The Fresh Loaf

News & Information for Amateur Bakers and Artisan Bread Enthusiasts

Sourdough stopped rising

meadmakrmikey's picture

Sourdough stopped rising

I have a starter from King Arthur that I have maintained for about 10 months.  I have refreshed it intermittently, with equal parts of AP flour and bottled water, and a 1/2 -1 cup of starter.  It then sits at room temp for about 2 hours, and  I then refrigerate it, and bring it to room temp before the next feeding.  Bubbles form during the rise in temp from the refrigerator, but it BARELY rises, and this has been progressive for about 3 months.  The flavor is there, but it seems that the "yeast" part of the starter is gone.  Any suggestions?


Ford's picture

What exactly are the ratios of starter:flour:water?  I use S:F:W::1:1:1 by weight.  Otherwise, I use the same procedure as you for maintenance..


Ambimom's picture

Sourdough needs consistency.  I bake 2 loaves every 10 days or so which means my starter gets fed every 10-14 days.  It is refrigerated between bakes.  I, too, have KA starter.  Mine has been kept alive for 4 years so far.  You can bring yours back to life.  It would help if you got yourself a scale instead of measuring cups to measure by weight instead of volume, but it's not absolutely necessary.

Start in the morning because this will take some time.

Feed your starter, but instead of putting it back in the refrigerator after a period of time.  Feed it again after a couple of hours.  Discard  the amount you just fed it a couple of hours ago, and feed it again.  Do this again and again until you observe your starter coming back to life.  

In other words, follow the same instructions you got from KA when you first got your starter.  

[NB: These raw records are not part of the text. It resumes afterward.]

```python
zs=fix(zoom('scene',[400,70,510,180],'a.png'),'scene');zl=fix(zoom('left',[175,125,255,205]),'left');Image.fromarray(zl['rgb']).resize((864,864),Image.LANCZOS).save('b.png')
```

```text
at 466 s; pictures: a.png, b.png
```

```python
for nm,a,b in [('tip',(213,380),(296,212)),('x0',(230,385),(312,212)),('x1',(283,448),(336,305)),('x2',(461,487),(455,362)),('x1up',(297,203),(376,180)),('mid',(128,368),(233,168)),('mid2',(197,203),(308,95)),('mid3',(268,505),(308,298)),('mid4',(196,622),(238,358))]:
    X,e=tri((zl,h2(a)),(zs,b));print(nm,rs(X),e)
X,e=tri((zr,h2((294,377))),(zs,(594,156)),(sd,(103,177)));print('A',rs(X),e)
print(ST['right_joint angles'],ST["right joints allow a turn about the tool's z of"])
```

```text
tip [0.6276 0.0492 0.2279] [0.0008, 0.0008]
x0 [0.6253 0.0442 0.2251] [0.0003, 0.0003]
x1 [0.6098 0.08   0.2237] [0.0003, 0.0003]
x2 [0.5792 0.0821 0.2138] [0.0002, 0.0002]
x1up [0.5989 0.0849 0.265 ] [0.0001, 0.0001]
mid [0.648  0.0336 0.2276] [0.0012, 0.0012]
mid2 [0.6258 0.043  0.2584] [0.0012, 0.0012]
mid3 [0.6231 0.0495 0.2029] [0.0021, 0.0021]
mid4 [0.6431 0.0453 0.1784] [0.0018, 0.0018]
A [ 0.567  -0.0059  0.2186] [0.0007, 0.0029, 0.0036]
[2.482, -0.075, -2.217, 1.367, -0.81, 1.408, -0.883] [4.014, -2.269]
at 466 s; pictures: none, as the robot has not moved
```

My own feeding routine is to discard 300 grams (by weight on scale) and feed 150 grams AP flour and 150 grams plain old filtered tap water (measured by weight on scale).  (My sourdough bread recipe calls for 290 grams of sourdough for two loaves, hence the 300 gram feed.)

DavidEF's picture

All starters are different. Mine doesn't really like the fridge (or maybe it likes the fridge too much). It doesn't want to wake up for a long time after being refrigerated. So, during times when I'm not baking as much, and my starter is kept in the fridge, I refresh it once a week, but I leave it out at room temperature, and feed it twice before it goes back in. So, I get it out, feed it, let it sit 12 hours, feed it again, then put it back in the fridge. I also don't let it sit out after feeding, unless I'm going to keep it out through another whole cycle. If it's going in the fridge, it goes straight away. Actually, the way you described your taking it out, feeding, leaving out for a couple hours, then refrigerating again, it doesn't seem to me long enough to expect a lot of rising. If it's rising even a little, it is probably doing well.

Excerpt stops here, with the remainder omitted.